If we look at human history, we can see that “civilizations have consistently encountered one another, and have grown and developed through those encounters.”
That is what “dialogue between civilizations” means. Dialogue, in fact, indicates cross-fertilization, not negotiation.

It was in 1985 that I launched the UNESCO program “Integral Study of Silk Roads, Roads of Dialogue” which begins with following words: “The Silk roads, over land or sea, were above all, the routes of dialogue between civilizations.” In 1998, President Hatami of Iran proposed that the UN make 2001 “the International Year for Dialogue among civilizations.”

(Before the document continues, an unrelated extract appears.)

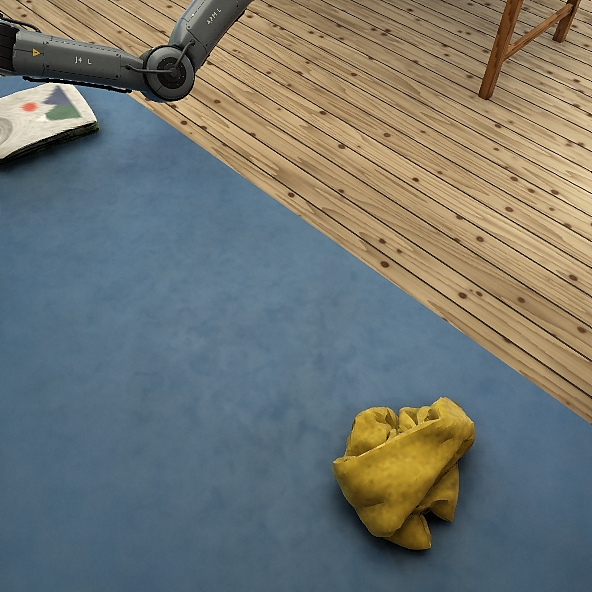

Now I’d like to cite three remarkable examples of such encounters between civilizations.

First, the Silk Road. This main artery of trade and interaction between civilizations, crossing Eurasia by land and connecting the 2nd century BC. It continued for 1,500 years, producing innumerable dialogues among civilizations, which laid the foundations of humankind’s current civilization. Japan is at the eastern extremity. What deserves special mention is that Mahayana (greater vehicle) Buddhism arose in the 1st century A.D. in Gandhara, now the northern part of Pakistan. Here Buddhism, which had only been a local religion, interacted with Hellenism, and Buddha images were created. Without this encounter, King Seimei of Kudara (Pechei in Korean), in the southern part of the Korean Peninsula, would not have presented the Japanese Emperor with a golden Buddha image in the 6th century, and Buddhism would not have been introduced to the Yamato Dynasty.

It is worth considering why the Silk Road survived for such a long period. In trading along the Silk Road, which could have become the route of incessant conflicts if people had just pursued profit, there was the idea of “mutual respect” and “living together,” which human beings seem to have forgotten in this modern and contemporary society. It was the route not for selling things to others but for seeking good things. Their way of trading was not monopolistic, but “sharing” so that all people involved could benefit — a relay system so to speak.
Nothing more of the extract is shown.